Когда стемнело, я вместе с Манассией и еврейской девушкой, которую купил, пошел на еврейское кладбище за городом. Ночь была холодной, так как приближалась зима. Накрапывал дождик, с моря дул холодный ветер. В центре кладбища была вырыта большая могила, куда вели крутые ступени, сделанные сбоку. Туда, скрываясь в темноте, пришли евреи Кесарии, которые едва осмеливались показываться на улицах при свете дня, чтобы греки и сирийцы не начали нового погрома. Могучие узы, связывающие евреев друг с другом, велели им выкупить тела погибших у рабов арены, в чью задачу входило вытаскивать трупы крючьями. В неровном свете факелов я увидел множество людей, несущих тела погибших, некоторые были завернуты в полотно, другие нагие и истерзанные, какими были, когда их уволокли с окровавленного песка, ведь многие из тех, что несли тела, были слишком бедны, чтобы дать им ткань. Пока рабби читал кадиш по мертвым, эти люди спускались по пологому склону в огромный ров и благоговейно укладывали тела на места последнего успокоения. Я же стоял последним, дождь хлестал мне в лицо, а длинные, мягкие волосы Ревекки падали мне на руки. И так как я не мог вынести расстояние с ней, я все тянул, люди стали с удивлением смотреть на меня, пока Манассия не прикоснулся к моему плечу и мягко не сказал:

— Время пришло.

Тогда, словно во сне, я сошел по склону в ров и нежно уложил ее тело на землю.

Именно здесь, на еврейском кладбище Кесарии, когда я стоял под дождем в темноте с телом Ревекки на руках, были выкованы те узы, что связали меня с народом матери. Здесь я выпил чашу древней печали, что находится в каждой еврейской душе, переполняясь столетиями гонений, преследований, издевательств, пленения и избиений. Это древняя печаль еврейского народа является частью их наследия, груз, который они должны нести, потому что знают, понимают и страдают больше других. Горе — часть их древней мудрости. Оно видно в глубине глаз их священников и равинов, оно словно еврейская буква отпечаталась между их бровей. Это то горе, которое безразличный мир не в состоянии понять, которое кипит в их сердцах даже во время величайшей радости, оплакивая все человечество, как плакал пророк на развалинах прежнего Иерусалима.

Да не будет этого с вами, все проходящие путем!  Взгляните и посмотрите, есть ли болезнь,  как моя болезнь… [69]

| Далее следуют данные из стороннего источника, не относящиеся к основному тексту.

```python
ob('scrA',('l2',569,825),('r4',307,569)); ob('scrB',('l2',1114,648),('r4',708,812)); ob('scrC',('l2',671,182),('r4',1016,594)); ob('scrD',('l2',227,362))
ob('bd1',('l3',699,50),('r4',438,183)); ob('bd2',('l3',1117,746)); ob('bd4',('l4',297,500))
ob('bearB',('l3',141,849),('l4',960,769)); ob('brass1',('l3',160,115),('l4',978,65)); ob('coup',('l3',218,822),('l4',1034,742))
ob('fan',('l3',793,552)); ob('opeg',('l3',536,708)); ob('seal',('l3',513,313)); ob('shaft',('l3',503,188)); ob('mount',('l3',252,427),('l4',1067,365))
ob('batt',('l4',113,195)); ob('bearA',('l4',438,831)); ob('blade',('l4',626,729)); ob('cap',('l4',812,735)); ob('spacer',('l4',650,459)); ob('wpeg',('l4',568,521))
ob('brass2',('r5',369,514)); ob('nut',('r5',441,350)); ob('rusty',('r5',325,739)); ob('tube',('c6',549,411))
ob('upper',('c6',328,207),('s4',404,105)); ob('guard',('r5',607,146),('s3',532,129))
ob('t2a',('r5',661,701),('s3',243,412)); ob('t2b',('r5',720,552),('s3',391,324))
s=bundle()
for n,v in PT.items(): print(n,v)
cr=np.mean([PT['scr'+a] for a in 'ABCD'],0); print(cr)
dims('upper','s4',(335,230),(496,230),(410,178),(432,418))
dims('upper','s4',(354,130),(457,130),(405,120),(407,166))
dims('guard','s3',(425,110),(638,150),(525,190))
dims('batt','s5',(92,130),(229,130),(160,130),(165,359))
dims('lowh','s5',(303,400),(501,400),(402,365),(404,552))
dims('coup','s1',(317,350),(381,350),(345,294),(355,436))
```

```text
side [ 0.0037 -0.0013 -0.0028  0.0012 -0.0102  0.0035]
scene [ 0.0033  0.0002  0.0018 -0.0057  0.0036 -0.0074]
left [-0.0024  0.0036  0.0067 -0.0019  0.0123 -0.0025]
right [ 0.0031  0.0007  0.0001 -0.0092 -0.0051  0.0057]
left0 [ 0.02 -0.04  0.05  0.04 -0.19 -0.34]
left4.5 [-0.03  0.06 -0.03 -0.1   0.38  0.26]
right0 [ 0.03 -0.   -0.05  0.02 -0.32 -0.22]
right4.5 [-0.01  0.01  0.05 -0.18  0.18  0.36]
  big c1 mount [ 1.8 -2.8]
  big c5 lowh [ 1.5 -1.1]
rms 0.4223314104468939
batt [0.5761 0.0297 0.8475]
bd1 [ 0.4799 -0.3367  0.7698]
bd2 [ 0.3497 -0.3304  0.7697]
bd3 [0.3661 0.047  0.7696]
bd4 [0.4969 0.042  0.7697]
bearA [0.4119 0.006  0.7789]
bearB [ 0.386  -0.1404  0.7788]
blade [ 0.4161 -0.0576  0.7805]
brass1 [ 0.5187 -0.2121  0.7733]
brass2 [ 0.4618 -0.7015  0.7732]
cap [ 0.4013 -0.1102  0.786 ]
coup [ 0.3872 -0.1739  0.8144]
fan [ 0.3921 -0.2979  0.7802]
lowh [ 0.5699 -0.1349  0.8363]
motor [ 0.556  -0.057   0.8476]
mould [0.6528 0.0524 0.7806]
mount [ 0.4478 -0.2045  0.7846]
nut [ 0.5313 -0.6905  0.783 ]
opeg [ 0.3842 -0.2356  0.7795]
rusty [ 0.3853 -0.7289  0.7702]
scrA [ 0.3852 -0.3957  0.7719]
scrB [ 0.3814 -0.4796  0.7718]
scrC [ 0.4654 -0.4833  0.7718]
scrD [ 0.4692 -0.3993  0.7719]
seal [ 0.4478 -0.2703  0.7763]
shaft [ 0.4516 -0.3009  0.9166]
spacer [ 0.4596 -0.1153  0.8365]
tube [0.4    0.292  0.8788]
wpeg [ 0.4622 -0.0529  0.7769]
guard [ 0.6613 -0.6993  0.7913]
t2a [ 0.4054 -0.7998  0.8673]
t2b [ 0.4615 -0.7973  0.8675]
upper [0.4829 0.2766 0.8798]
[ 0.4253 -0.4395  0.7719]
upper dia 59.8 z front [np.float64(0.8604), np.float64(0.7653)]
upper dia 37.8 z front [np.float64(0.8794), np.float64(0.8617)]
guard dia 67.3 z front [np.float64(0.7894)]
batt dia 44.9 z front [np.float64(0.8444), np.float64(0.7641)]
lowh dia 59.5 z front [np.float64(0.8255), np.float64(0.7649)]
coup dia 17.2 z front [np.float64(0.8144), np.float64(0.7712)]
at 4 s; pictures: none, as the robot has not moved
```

Я уехал из Кесарии. В Риме, по просьбе Тита, я наблюдал за триумфом, который был грандиозен, зрелищен, бесконечен и скучен, так как римляне делают все со слишком большим размахом, не понимая мудрости греков, выраженной в Дельфах: «Мера основа всего». Добыча из Иерусалима была сказочно богатой. Везде можно было видеть сияние золота и мерцание драгоценностей. В процессии несли огромный золотой подсвечник. Золотой стол и алтарь так же вызвали восторг римлян. Были бесконечные живые картины, рассказывающие о различных эпизодах войны, а так же отобранные люди из всех четырех легионов и множество еврейских пленников, специально выбранных за красоту. Процессия была такой длинной, что потребовалось два часа, чтобы пересечь Виа-Сакра. Веспасиан, увенчанный лавром, несколько косо сидевший на его редких волосах, жаловался, что у него болят ноги, и он устал.

вернуться

69

Плач Иеремии, глава 1:12.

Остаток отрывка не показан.